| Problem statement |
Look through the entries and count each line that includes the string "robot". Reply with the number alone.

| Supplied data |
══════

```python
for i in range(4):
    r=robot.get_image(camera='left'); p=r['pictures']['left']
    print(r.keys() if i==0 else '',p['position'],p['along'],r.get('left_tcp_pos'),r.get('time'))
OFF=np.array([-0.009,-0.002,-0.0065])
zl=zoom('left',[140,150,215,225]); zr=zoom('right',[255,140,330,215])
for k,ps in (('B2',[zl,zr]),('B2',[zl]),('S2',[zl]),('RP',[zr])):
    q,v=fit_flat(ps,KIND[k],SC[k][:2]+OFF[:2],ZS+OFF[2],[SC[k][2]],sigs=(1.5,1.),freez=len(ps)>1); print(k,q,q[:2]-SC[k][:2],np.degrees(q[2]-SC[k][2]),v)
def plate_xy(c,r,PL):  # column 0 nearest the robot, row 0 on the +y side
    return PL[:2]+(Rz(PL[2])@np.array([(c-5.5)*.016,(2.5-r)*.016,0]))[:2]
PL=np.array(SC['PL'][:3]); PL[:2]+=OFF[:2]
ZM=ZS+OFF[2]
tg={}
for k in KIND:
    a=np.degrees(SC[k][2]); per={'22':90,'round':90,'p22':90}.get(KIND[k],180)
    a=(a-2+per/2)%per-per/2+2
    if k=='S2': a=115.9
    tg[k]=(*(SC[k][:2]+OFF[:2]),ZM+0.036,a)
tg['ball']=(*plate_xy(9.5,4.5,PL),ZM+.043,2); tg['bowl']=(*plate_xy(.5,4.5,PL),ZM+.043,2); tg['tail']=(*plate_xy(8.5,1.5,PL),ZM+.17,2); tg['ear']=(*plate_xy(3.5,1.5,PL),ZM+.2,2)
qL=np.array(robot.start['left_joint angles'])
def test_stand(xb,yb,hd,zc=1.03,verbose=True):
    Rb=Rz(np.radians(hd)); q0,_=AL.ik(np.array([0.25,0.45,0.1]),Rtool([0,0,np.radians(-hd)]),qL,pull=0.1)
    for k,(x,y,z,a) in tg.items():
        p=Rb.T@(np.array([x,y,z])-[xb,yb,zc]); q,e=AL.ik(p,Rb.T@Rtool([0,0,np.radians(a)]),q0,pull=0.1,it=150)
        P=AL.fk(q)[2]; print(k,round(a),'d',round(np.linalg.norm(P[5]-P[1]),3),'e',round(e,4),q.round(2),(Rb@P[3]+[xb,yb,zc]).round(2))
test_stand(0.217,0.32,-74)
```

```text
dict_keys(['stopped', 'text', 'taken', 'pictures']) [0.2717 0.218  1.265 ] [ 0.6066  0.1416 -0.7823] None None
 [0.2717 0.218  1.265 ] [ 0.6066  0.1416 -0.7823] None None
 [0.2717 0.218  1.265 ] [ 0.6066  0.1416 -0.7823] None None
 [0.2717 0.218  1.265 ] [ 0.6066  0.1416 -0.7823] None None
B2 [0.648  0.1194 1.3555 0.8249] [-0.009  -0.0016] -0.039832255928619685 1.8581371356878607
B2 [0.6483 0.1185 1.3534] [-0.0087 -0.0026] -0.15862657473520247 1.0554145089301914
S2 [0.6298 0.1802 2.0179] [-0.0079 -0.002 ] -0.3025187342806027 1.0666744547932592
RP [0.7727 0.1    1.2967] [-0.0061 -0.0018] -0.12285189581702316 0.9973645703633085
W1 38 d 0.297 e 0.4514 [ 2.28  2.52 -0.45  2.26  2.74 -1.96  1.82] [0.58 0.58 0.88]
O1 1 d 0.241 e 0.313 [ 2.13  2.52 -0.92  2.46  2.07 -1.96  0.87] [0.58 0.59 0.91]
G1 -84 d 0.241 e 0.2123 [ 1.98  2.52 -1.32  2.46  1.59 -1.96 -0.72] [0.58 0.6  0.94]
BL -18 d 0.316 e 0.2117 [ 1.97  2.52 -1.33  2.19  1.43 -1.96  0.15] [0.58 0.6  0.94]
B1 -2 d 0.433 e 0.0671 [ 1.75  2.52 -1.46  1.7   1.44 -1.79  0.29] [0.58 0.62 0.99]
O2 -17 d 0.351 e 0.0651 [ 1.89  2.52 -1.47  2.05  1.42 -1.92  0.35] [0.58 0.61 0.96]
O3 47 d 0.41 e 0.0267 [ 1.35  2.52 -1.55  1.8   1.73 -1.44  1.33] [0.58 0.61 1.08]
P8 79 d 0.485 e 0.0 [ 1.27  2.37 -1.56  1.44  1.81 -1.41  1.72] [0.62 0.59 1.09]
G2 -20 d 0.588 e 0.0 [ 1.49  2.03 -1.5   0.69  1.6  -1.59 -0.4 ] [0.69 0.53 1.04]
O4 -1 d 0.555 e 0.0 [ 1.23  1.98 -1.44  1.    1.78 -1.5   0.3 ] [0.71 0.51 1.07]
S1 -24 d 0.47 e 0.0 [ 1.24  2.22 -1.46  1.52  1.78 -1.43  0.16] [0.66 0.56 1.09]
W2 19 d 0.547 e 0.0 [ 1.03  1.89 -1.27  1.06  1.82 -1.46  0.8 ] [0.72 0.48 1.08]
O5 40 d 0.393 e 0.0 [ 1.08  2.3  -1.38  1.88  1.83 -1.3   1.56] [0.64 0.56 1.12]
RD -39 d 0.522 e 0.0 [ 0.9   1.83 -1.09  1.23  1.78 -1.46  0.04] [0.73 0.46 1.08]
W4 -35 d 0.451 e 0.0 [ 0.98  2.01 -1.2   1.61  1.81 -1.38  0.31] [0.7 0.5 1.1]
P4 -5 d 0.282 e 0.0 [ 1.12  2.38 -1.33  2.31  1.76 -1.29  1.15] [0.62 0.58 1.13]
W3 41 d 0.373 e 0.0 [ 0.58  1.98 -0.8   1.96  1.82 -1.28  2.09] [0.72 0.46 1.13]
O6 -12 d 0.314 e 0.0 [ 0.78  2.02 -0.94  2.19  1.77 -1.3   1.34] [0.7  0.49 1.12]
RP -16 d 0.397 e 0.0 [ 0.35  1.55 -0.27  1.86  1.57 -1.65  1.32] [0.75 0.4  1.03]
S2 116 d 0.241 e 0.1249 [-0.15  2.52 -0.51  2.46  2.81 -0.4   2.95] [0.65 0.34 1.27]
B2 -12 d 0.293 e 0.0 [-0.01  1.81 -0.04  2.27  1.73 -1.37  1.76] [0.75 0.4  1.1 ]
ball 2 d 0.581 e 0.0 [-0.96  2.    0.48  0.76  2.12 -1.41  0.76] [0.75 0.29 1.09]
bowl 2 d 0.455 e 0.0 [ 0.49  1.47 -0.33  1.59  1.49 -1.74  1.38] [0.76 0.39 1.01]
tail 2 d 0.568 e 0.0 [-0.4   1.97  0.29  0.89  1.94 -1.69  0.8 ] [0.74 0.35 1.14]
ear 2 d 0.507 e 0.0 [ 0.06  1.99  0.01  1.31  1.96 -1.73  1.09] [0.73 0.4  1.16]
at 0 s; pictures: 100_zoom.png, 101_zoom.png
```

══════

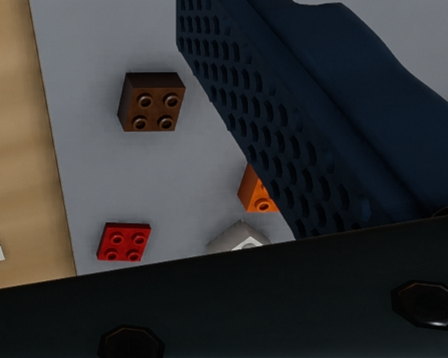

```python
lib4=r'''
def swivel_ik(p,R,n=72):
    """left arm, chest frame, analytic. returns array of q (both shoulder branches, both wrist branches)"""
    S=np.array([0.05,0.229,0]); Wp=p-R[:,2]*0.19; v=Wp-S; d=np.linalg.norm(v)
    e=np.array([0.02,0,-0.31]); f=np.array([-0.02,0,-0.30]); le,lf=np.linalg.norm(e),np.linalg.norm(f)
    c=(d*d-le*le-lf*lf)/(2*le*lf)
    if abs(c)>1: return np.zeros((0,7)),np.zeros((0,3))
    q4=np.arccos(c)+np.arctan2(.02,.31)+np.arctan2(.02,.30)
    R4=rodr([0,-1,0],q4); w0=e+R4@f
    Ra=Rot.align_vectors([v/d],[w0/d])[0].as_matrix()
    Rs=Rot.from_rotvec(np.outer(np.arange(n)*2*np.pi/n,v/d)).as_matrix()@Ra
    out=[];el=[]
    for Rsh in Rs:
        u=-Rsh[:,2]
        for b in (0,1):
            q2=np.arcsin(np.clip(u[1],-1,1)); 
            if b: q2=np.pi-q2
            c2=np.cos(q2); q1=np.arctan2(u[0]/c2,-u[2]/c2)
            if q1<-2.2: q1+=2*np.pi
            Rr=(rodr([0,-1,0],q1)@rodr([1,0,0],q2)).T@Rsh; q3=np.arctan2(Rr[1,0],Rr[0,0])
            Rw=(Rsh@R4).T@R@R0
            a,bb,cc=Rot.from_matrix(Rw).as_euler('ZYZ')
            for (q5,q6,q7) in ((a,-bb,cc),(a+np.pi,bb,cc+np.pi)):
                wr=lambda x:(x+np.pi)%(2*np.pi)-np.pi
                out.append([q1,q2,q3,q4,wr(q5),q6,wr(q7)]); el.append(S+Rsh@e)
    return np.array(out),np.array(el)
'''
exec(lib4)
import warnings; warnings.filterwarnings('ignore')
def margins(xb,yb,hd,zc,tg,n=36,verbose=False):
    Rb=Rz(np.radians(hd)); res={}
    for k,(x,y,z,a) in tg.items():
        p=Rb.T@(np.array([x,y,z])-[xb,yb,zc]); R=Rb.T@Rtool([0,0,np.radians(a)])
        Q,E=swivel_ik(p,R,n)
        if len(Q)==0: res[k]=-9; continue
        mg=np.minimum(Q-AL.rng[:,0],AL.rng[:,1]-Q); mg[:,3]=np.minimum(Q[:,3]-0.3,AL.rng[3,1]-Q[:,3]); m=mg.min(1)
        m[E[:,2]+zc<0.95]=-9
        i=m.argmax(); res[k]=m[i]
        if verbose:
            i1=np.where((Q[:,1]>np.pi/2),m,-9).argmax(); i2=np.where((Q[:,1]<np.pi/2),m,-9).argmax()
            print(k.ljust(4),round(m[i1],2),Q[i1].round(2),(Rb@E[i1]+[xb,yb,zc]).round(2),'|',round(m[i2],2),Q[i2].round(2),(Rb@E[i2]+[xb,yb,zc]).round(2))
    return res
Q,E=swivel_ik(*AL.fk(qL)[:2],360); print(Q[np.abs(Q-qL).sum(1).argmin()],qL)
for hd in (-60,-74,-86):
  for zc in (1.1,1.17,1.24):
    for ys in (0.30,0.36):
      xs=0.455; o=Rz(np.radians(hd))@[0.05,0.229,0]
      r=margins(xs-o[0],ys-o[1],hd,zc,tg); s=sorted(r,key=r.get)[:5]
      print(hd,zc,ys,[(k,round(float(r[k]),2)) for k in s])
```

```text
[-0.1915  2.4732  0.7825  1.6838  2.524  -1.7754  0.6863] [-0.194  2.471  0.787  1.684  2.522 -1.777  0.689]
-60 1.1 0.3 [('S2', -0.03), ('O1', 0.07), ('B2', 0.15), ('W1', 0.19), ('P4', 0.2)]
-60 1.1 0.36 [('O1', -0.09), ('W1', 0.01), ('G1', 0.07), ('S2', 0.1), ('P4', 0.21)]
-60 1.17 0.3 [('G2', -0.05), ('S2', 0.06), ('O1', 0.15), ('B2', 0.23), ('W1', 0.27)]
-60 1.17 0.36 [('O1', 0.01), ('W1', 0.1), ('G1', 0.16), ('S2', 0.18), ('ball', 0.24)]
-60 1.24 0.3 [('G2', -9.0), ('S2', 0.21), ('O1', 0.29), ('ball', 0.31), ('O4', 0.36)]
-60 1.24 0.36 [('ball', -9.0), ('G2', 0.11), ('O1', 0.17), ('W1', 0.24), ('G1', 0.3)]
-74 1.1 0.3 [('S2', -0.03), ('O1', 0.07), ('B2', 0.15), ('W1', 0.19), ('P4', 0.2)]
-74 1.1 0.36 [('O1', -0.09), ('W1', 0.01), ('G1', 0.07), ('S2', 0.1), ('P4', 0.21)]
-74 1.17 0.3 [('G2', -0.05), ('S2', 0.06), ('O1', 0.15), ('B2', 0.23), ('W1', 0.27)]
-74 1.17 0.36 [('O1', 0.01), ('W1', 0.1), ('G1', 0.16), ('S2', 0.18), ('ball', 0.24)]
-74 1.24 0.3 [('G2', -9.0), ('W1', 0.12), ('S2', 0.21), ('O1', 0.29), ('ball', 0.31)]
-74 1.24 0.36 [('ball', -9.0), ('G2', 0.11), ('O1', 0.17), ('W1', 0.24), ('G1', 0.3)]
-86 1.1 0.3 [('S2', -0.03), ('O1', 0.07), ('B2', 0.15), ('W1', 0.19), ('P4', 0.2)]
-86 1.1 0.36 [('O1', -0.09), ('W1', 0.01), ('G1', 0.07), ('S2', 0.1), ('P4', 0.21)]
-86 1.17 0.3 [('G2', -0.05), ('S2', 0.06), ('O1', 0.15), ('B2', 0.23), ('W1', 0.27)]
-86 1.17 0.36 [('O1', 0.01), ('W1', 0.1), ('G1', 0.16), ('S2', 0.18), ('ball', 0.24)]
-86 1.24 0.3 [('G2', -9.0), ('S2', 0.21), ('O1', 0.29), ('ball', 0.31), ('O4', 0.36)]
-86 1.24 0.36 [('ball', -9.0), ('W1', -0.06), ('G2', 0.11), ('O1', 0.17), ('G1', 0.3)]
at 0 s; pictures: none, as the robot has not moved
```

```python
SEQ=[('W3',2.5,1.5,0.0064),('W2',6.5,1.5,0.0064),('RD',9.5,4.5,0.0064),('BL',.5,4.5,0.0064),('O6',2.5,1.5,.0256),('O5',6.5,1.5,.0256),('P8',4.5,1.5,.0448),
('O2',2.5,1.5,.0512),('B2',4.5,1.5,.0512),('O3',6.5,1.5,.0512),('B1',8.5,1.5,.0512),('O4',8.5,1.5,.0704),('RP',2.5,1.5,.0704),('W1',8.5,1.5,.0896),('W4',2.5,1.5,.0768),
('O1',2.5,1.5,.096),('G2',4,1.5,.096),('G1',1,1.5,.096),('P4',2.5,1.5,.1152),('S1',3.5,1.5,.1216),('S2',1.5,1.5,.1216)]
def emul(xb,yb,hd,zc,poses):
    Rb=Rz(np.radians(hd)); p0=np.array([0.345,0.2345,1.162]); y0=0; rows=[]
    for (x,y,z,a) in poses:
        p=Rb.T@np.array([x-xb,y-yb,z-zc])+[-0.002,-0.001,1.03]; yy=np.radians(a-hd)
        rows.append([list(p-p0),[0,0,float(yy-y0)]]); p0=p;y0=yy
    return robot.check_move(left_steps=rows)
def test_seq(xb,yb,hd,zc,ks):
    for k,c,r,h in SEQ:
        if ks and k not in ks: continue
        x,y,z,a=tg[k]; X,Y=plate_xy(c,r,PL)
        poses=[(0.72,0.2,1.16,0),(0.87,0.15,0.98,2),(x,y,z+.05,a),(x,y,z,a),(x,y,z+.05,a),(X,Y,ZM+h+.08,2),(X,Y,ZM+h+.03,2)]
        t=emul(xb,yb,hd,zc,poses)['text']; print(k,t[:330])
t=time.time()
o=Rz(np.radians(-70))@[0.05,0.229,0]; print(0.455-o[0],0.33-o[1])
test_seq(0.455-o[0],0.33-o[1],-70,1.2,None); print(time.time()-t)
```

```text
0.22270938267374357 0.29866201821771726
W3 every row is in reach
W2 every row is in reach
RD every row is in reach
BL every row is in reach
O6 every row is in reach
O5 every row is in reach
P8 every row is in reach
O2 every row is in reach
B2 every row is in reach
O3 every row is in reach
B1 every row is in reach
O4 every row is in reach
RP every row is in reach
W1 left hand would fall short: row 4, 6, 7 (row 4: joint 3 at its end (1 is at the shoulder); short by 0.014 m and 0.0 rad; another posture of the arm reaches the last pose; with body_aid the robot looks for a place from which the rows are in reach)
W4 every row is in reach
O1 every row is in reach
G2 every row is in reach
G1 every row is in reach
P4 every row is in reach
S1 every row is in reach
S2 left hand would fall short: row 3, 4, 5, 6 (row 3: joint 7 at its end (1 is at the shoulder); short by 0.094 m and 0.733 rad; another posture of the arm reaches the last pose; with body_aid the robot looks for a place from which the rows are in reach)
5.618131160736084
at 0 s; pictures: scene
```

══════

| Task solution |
7